Texas researchers have linked brain-cell loss among ailing Persian Gulf War veterans with abnormal overproduction of a brain chemical that could lead to long-term degenerative diseases.
Scientists at the University of Texas Southwestern Medical Center in Dallas found that because of some veterans' out-of-control production of the brain neurotransmitter dopamine, there could be an epidemic of Parkinson's disease.
"This gives increased importance to our earlier brain-scan evidence of brain damage in veterans," said Dr. Robert Haley, a professor of internal medicine who has led UT Southwestern's Gulf War -related research. "Showing that the degree of brain-cell injury directly affects the level of brain dopamine production suggests the brain damage may be having a real effect on these veterans' brain function and is not just coincidental."
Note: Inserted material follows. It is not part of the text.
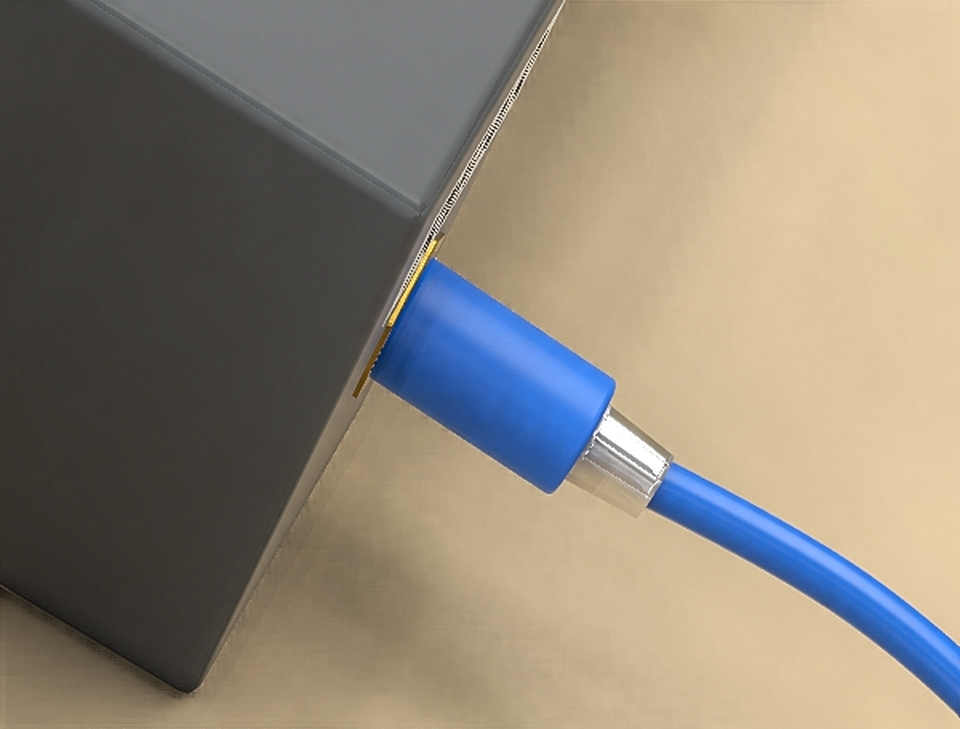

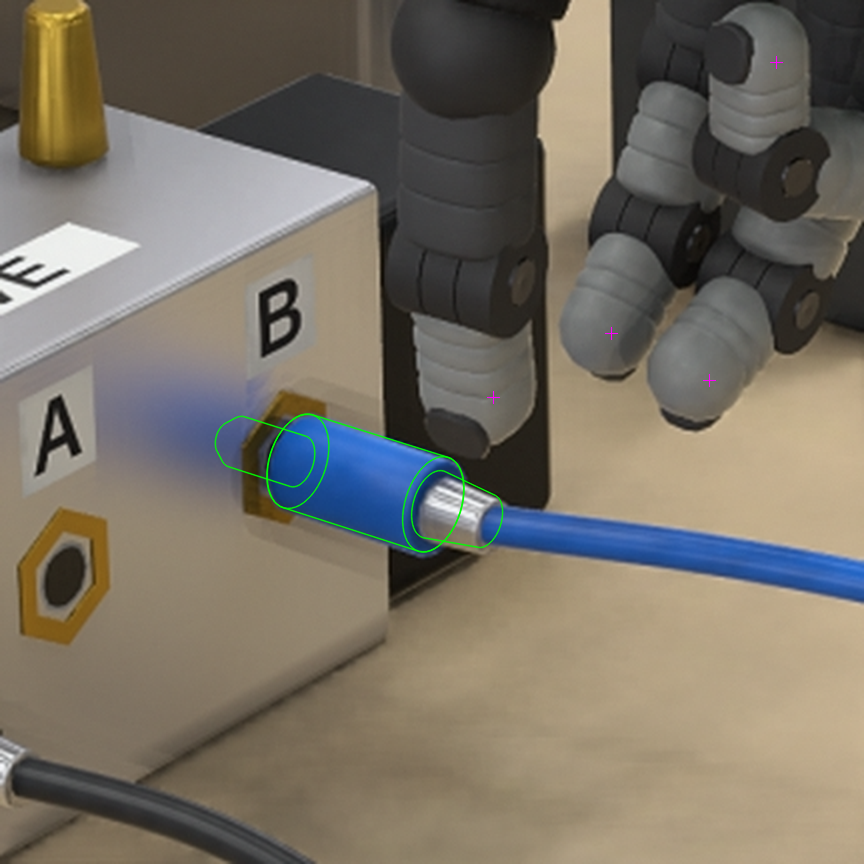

About 100,000 troops who fought in the Persian Gulf in 1990 and 1991 have complained of an array of symptoms that have become known as Gulf War syndrome . The symptoms include chronic fatigue, muscle and joint pain, memory loss, sleep disorders, chronic diarrhea, balance disturbances, depression and concentration problems.
But there has been skepticism about the syndrome , which some think is merely post-traumatic stress disorder. A panel of scientists two weeks ago reported that it couldn't say what brought on the symptoms, saying there isn't enough reliable data to determine whether exposure to poison gas, uranium, drugs and vaccines was the cause.
UT Southwestern researchers think chemical exposure is the cause. Since 1997, they have amassed a growing body of evidence suggesting that exposure to low levels of nerve gas and pesticides, in combination with an anti-nerve gas drug Gulf War veterans took, likely caused brain damage in some.
In the latest finding, published in the American Medical Association's September issue of Archives of Neurology, brain scans revealed damage to the left side and high production of dopamine, a chemical messenger that plays an important role in motor movement control.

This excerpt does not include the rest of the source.